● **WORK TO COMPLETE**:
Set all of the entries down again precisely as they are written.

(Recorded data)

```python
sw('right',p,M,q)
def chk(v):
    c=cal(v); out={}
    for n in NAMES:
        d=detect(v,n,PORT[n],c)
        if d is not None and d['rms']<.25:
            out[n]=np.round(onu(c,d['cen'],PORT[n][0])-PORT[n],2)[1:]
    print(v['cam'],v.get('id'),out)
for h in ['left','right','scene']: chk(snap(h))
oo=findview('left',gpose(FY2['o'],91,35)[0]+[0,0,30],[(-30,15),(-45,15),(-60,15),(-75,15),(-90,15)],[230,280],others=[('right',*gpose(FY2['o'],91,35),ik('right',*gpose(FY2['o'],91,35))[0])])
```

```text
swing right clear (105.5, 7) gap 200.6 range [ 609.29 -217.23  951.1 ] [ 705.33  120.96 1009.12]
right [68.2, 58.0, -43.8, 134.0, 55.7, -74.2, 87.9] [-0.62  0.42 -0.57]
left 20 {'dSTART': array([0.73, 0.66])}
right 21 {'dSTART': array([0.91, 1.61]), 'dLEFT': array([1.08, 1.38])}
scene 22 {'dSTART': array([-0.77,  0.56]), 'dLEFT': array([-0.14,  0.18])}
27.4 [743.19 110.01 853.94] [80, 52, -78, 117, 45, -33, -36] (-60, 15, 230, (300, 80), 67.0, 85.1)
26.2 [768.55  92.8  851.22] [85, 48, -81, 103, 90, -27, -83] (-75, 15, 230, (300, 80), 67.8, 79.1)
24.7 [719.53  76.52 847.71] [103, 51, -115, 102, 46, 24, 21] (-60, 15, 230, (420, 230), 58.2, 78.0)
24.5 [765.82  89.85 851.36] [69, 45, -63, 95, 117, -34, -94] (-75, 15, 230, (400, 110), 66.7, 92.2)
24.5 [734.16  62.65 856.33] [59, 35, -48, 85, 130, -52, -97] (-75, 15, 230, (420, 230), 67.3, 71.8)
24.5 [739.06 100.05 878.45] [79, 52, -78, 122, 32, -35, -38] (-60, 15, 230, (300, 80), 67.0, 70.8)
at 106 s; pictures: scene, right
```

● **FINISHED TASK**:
```python
sw('right',p,M,q)
def chk(v):
    c=cal(v); out={}
    for n in NAMES:
        d=detect(v,n,PORT[n],c)
        if d is not None and d['rms']<.25:
            out[n]=np.round(onu(c,d['cen'],PORT[n][0])-PORT[n],2)[1:]
    print(v['cam'],v.get('id'),out)
for h in ['left','right','scene']: chk(snap(h))
oo=findview('left',gpose(FY2['o'],91,35)[0]+[0,0,30],[(-30,15),(-45,15),(-60,15),(-75,15),(-90,15)],[230,280],others=[('right',*gpose(FY2['o'],91,35),ik('right',*gpose(FY2['o'],91,35))[0])])
```

```text
swing right clear (105.5, 7) gap 200.6 range [ 609.29 -217.23  951.1 ] [ 705.33  120.96 1009.12]
right [68.2, 58.0, -43.8, 134.0, 55.7, -74.2, 87.9] [-0.62  0.42 -0.57]
left 20 {'dSTART': array([0.73, 0.66])}
right 21 {'dSTART': array([0.91, 1.61]), 'dLEFT': array([1.08, 1.38])}
scene 22 {'dSTART': array([-0.77,  0.56]), 'dLEFT': array([-0.14,  0.18])}
27.4 [743.19 110.01 853.94] [80, 52, -78, 117, 45, -33, -36] (-60, 15, 230, (300, 80), 67.0, 85.1)
26.2 [768.55  92.8  851.22] [85, 48, -81, 103, 90, -27, -83] (-75, 15, 230, (300, 80), 67.8, 79.1)
24.7 [719.53  76.52 847.71] [103, 51, -115, 102, 46, 24, 21] (-60, 15, 230, (420, 230), 58.2, 78.0)
24.5 [765.82  89.85 851.36] [69, 45, -63, 95, 117, -34, -94] (-75, 15, 230, (400, 110), 66.7, 92.2)
24.5 [734.16  62.65 856.33] [59, 35, -48, 85, 130, -52, -97] (-75, 15, 230, (420, 230), 67.3, 71.8)
24.5 [739.06 100.05 878.45] [79, 52, -78, 122, 32, -35, -38] (-60, 15, 230, (300, 80), 67.0, 70.8)
at 106 s; pictures: scene, right
```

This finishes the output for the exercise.